Lo que pasó fue tapa de diarios y noticia en medios locales. El 22 de enero del 2015 Pablo viajaba en su auto hacia Las Heras para saludar al padre por su cumpleaños. Tenía 37 años y muchas ganas de unos días “mano a mano” con sus papás. “Somos siete hermanos así que pretendía unos días viviendo como hijo único”, cuenta entre sonrisas el protagonista de esta nota.

Sin dispersiones ni negligencias, la lluvia y la noche hicieron que Pablo perdiera el control de su auto debido a un aquaplaning. Eso generó que chocara con el guardarrail de la mano contraria y la consecuencia fue un golpe que le hizo perder sus dos piernas: “Nunca perdí el conocimiento así que traté de mantener la calma”.

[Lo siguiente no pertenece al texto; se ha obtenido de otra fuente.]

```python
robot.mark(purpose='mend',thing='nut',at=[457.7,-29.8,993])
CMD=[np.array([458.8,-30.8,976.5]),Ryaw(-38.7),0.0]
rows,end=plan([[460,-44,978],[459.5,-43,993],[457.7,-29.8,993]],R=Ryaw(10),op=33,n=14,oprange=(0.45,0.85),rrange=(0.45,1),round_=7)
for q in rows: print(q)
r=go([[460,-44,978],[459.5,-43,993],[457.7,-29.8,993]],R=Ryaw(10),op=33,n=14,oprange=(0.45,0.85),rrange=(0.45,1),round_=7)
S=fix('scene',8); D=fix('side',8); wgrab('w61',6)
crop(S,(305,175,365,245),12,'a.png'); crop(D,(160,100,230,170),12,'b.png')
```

¿Qué te pasó emocional y mentalmente tras el accidente?
Al principio no entendía nada. Recuerdo que no tenía miedo ni era consciente que en ese accidente podría haber muerto. Sólo pensaba en cómo salir del auto, porque la espera me parecía eterna.

¿Siempre fuiste tan calmo?
Siempre. Si bien soy apasionado en lo que me gusta, pensar en positivo es algo que me caracteriza. Siento que podemos tener dificultades, pero se puede salir adelante.

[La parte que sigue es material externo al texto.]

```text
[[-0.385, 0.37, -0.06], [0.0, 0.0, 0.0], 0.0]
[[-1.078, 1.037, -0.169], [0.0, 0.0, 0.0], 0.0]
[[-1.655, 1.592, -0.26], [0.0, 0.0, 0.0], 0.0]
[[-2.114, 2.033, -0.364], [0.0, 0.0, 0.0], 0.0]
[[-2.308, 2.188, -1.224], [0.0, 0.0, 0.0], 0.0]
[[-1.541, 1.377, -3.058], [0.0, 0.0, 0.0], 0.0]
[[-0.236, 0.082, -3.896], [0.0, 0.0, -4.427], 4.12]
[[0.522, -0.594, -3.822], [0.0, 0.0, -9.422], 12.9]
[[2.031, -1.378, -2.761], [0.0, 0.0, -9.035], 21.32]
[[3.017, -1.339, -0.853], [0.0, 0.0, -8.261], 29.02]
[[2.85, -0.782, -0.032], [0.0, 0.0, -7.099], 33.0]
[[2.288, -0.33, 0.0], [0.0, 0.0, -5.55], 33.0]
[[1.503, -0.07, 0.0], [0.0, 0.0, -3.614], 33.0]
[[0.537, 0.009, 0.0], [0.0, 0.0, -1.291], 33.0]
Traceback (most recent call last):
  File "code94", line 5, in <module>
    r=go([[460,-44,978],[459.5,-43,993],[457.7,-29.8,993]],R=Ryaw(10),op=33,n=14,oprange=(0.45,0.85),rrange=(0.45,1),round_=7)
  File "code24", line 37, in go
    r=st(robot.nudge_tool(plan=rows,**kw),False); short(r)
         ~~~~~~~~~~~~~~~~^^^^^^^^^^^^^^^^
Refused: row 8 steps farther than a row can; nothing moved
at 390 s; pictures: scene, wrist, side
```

¿Qué pasó cuando te dieron el alta y comenzó tu nueva realidad?
Al comienzo fue complejo porque sentía dolores y malestar. No podía dormir y estaba muy incómodo. Pero a los pocos días comencé la rehabilitación y a los 45 días volví a trabajar.

¿Nunca le diste lugar a la depresión?
Jamás. Me ayudó la gente que me rodeaba, me incentivaba el trabajo y notaba mejoras con el entrenamiento. De todas maneras, fue una decisión natural porque nunca me planteé otra opción.

¿Cuándo pudiste moverte sin silla de ruedas?
Estuve siete meses en sillas de ruedas hasta que probé mi primera prótesis.

¿Qué significó para vos ponerte de pie?
Fue un momento que aún recuerdo. Era un deseo muy fuerte pararme, pues lo necesitaba para al menos lavarme los dientes o buscar una camisa. Fue emocionante. Llegué a mis primeras prótesis por datos del espacio donde hacía rehabilitación y lo mejor fue que caminé desde el primer día, sin usar andador ni bastón.

¿Y luego llegó el deporte?
Cuando pude moverme con prótesis que me lo permitieran. Gustavo Díaz (quien se convirtió en mi amigo) leyó una nota en la que manifestaba voluntad de volver a correr y me llamó. Él tiene una ortopedia y tenía las prótesis indicadas.

¿Cómo empezaste?
Primero empecé con la bicicleta, gracias a mi amigo Gastón que me acompañó, luego empecé a correr y más tarde, llegó la montaña.

¿Escalaste el Aconcagua?
¡Sí! Llegué hasta los 5.000 metros de una expedición grupal. Fue una experiencia intensa y hermosa, cuando todo se volvió muy espiritual.

¿Y ahora en qué estás?
Estoy entrenando para un paratriatlón y otros deportes adaptados.

¿Pensaste alguna vez dedicarte a la política?
Me interesa lo social. Las redes me permitieron conocer muchas personas, a quienes visito y a veces me invitan a charlas inspiradoras. Me gusta ese rol. En lo político, estamos trabajando en un proyecto para crear una defensoría para personas con discapacidad.

¿Creés en algún dios o energía?
Creo que Dios se manifiesta en las personas. En mi caso, fue a través del comisionista que frenó para ayudarme cuando tuve el accidente, o los médicos y bomberos que me salvaron. Cada persona que se nos cruza y nos deja algo bueno, es la manifestación de un ser superior.